Francisco António de Figueiredo Júnior disse que a Direcção de Educação cumpre a Lei, o que significa que os problemas que ainda não foram solucionadas estão a ser conformadas com a mesma e outros a espera da devida autorização do Ministério da Educação. Francisco António de Figueiredo Júnior sublinhou ser importante que os professores conheçam as leis que regem os regulamentos do sector da Educação. Quanto ao pagamento de subsídio de exame, Francisco António de Figueiredo Júnior explicou que é só atribuído aos professores inscritos no sistema financeiro da referida época, caso não, o mesmo deve emitir uma reclamação à Direcção da escola ou a nível  provincial.
Para o director provincial da Educação, o professor que se compromete com a Educação não deve exigir um tempo disponível para um duplo vínculo numa outra instituição, facto que coloca em risco o bom funcionamento da instituição.
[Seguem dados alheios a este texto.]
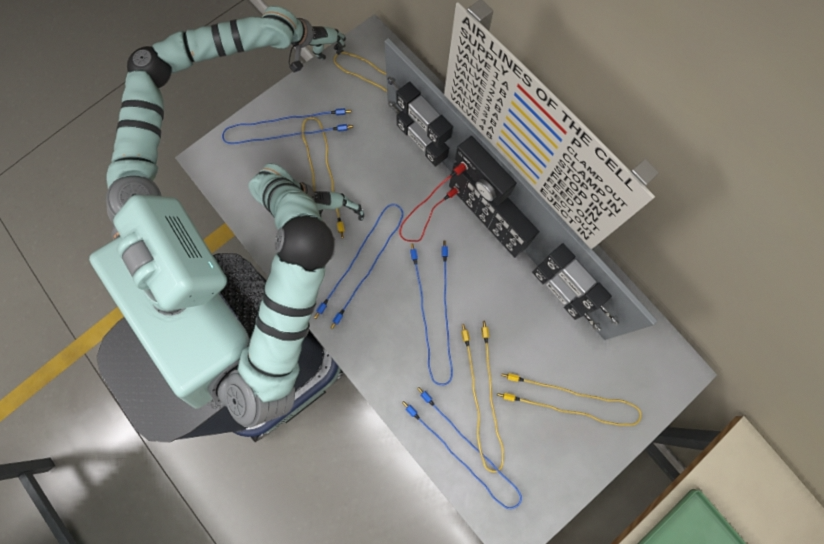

Tais lugares, salientou, “devem ser ocupados por pessoas interessados em darem o seu melhor para a qualidade processo de ensino”.
O director provincial da Educação, Ciência e Tecnologia apelou à assembleia representativa provincial sindical para continuar a manter o diálogo e enveredar pelo melhor caminho para a solução dos problemas dos professores.